With its reports of guests being accosted by “ominous energies, mysterious orbs and apparitions,” Crowne Plaza New Orleans French Quarter is no exception.
Built in 1852, it was a department store — including a Woolworth’s — until the 1990s.
Something to write home about
“We doubt there is a building in the world more chaste and architecturally perfect than the General Post Office,” wrote Harper’s New Monthly Magazine in 1859. Here, at Washington, DC’s opulent primary post office, worried wives would wait for correspondence from their husbands fighting in the Civil War.
The building is now home to the 4-star Kimpton Hotel Monaco and its elegant ballroom — formerly the postmaster’s personal library.
Lock it up
Today’s weary travelers can deposit themselves at the Vault Hotel in Houghton, Michigan — a former Wells Fargo that opened in 1887 as the Houghton National Bank.
This is where the Great Lakes shipping magnates and copper-mining millionaires stored their fortunes during the late 1800s.
Today, it’s the area’s only luxury hotel, where guests check in at painstakingly restored teller windows.
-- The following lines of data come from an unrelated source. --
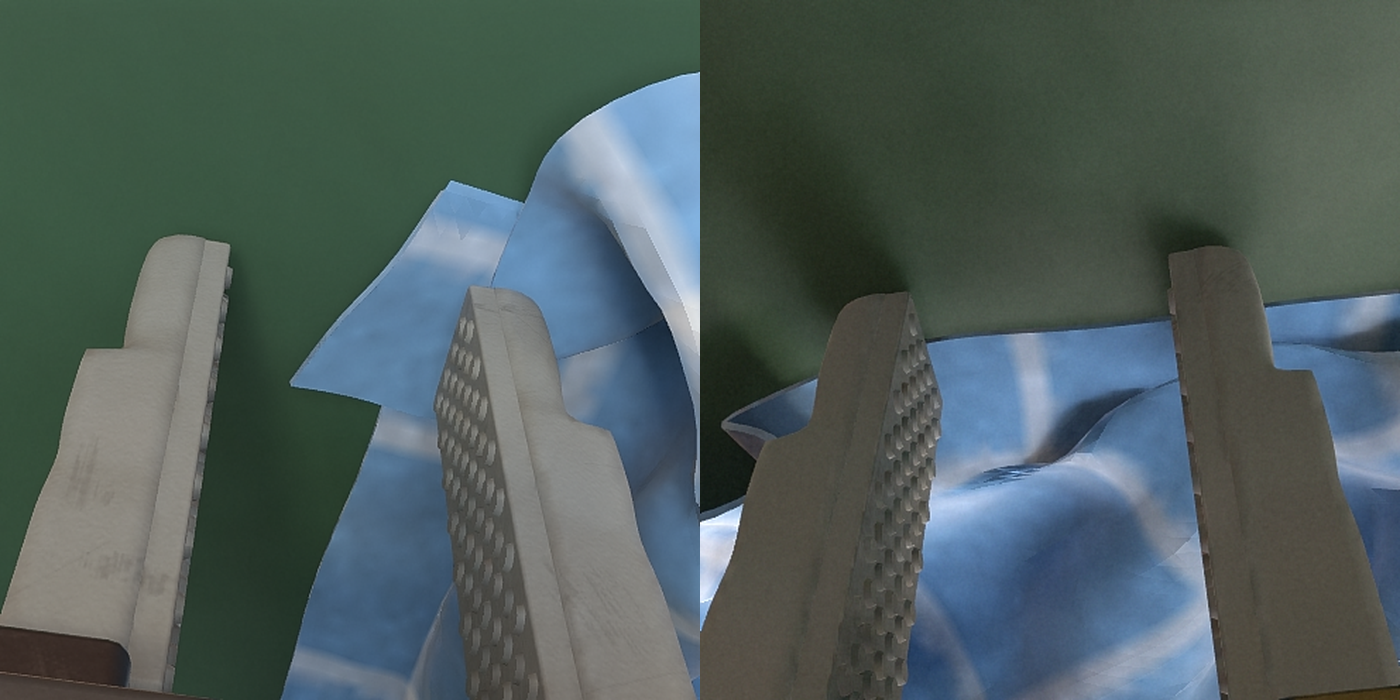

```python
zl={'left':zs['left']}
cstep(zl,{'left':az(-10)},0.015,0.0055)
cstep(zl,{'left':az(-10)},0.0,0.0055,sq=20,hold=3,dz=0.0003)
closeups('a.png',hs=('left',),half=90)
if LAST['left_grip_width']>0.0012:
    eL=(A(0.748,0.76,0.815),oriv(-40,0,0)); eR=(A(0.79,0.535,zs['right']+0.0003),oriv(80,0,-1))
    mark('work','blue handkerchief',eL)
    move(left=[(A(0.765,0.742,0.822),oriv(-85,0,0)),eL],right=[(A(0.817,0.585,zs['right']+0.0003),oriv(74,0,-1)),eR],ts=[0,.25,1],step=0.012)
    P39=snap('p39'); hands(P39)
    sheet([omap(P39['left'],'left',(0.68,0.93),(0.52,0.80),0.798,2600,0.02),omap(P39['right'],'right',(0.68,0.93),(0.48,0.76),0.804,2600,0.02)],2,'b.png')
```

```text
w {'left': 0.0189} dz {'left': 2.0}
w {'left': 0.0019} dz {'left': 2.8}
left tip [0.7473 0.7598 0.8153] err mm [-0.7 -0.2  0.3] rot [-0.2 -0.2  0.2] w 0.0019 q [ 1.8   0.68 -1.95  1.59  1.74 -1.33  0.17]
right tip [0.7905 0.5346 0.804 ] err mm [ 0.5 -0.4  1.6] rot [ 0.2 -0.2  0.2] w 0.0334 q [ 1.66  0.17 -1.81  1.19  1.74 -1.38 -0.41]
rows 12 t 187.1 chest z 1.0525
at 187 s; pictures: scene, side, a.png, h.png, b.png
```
Travelers can even stay in a suite containing the bank’s original vault. (Unfortunately, it’s empty.)
The big house
A property tour of the former Charles Street Jail (now the bougie Liberty Hotel) ends with a glass of free champs at this landmark building in the heart of Beantown.
From 1853 to 1990, it housed some of the city’s most infamous offenders until they revolted and were moved to a prison with better living conditions.
Today, guests can gawk at the preserved cells and wrought-iron windows before enjoying a beverage in the well-manicured courtyard (once the inmates’ exercise yard).
Washington School House
Class may no longer be in session, but in Park City, Utah, the classy Washington School House hotel is where the cool kids stay.
Built in 1889, it’s one of the oldest surviving schoolhouses left in the US.
The property gets a B-minus for occupancy (there are only 12 rooms and suites). But the amenities get an A-plus. Think heated floors, ski valet, outdoor fire pit — complete with a torch left over from the 2002 Olympics — heated pool and even a private antique and art collection.